From what I've seen, the way suppressors attach to weapons depends on the weapon. A lot of weapons have threaded barrels specifically for attaching suppressors, one of the reasons why threaded barrels are illegal in CA. Others, like the MP5, have lugs behind the muzzle for attaching suppressors, so it all depends.

As far as attaching and when to do it, I'd imagine that they're normally attached prior to and kept on during an op since the extra length doesn't matter as much on a rifle or SMG since they're kept either in hand or slung. But on a pistol, I can see them being kept separate until needed because the added length of the suppressor makes it a bit awkward to holster and would require a custom holster.
 
I'm sure by now some of you are sick of me mentioning the Mythbusters but they tested how close the sound made by a real suppressed pistol compared to what you heard in movies. In the tests they did, at a police shooting range with pistols and suppressers supposed by the police, the level and sounds were actually very close and made a big difference from the normal shots. They did not do any tests with M4's or MP5's.
 
I'm sure by now some of you are sick of me mentioning the Mythbusters but they tested how close the sound made by a real suppressed pistol compared to what you heard in movies. In the tests they did, at a police shooting range with pistols and suppressers supposed by the police, the level and sounds were actually very close and made a big difference from the normal shots. They did not do any tests with M4's or MP5's.
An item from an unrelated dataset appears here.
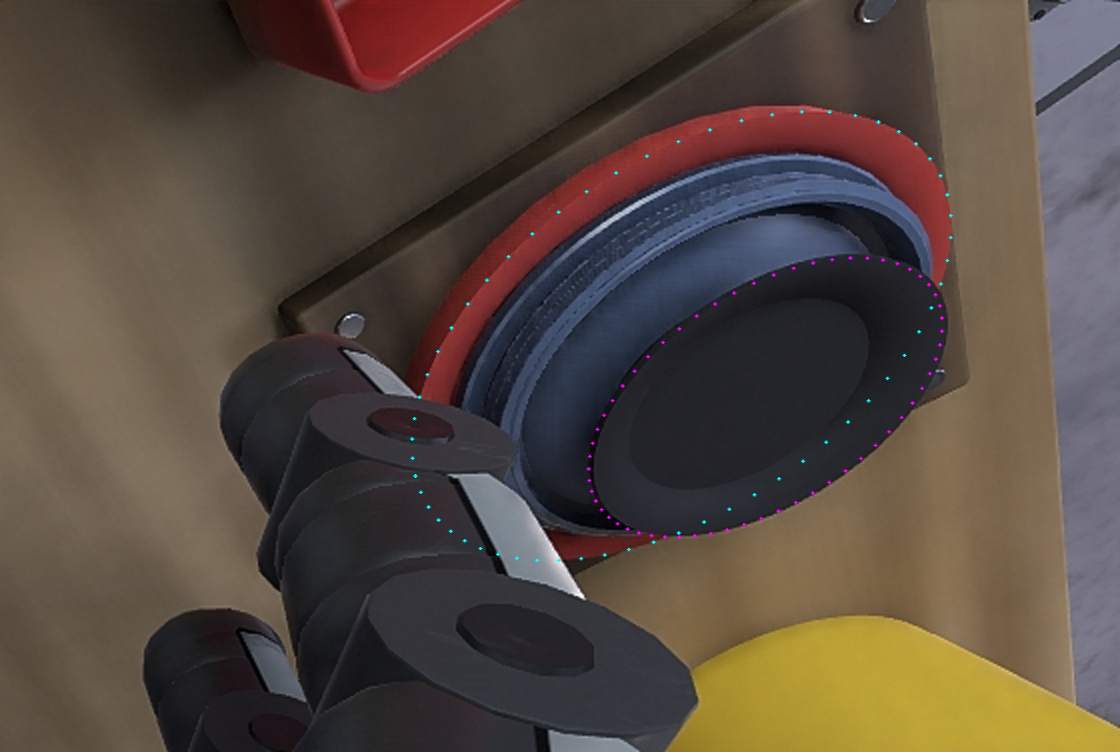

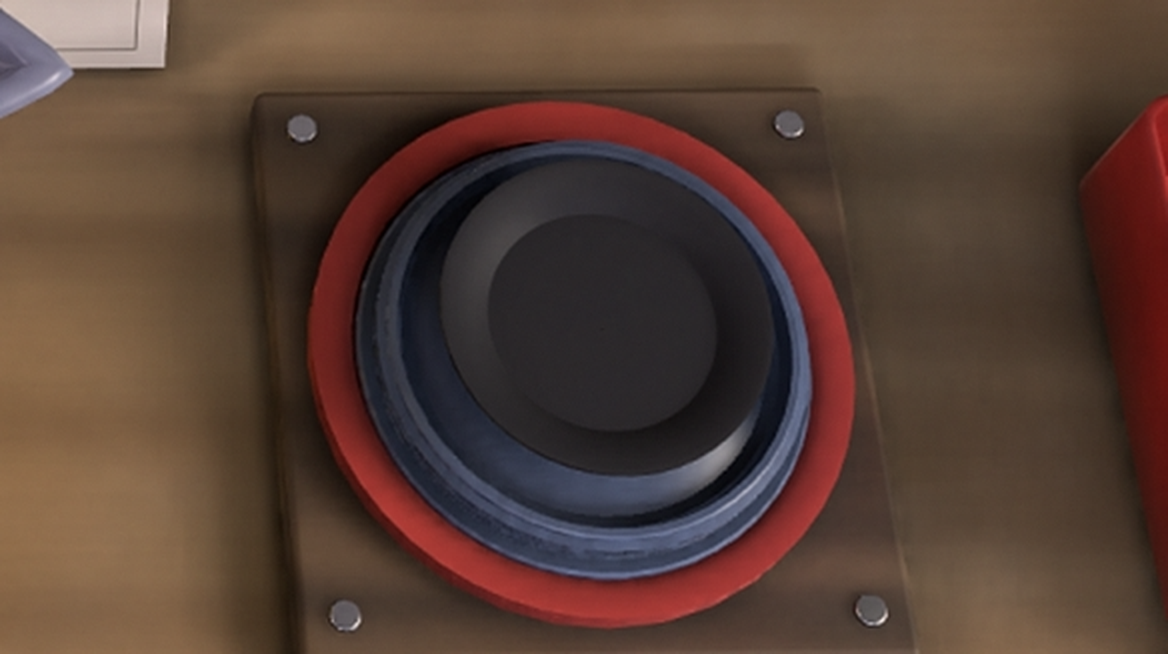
The point wasn't that suppressors don't quiet a gunshot, it's just that they don't quiet them down to the extent that you see in movies and on TV.. A good suppressor will reduce the noise so that instead of a gunshot being heard across your entire neighborhood and surrounding neighborhoods for hundreds of yards around, the sound might only be heard in your immediate neighborhood. It's still not safe to fire a suppressed weapon using conventional supersonic ammo without hearing protection and it definitely does not make that pew pew sound that Hollywood likes to use.
 
...It's still not safe to fire a suppressed weapon using conventional supersonic ammo without hearing protection and it definitely does not make that pew pew sound that Hollywood likes to use.
I can't remember which movie it was in, but as part of the plot a "hit man" used a two-liter soda bottle as a silencer/suppressor and I was surprised when the sound effect they used was pretty much what you'd expect a soda bottle silencer to sound like--not much quieter than a normal gunshot, and certainly louder than the "traditional" hiss/whistle silencer sound effect.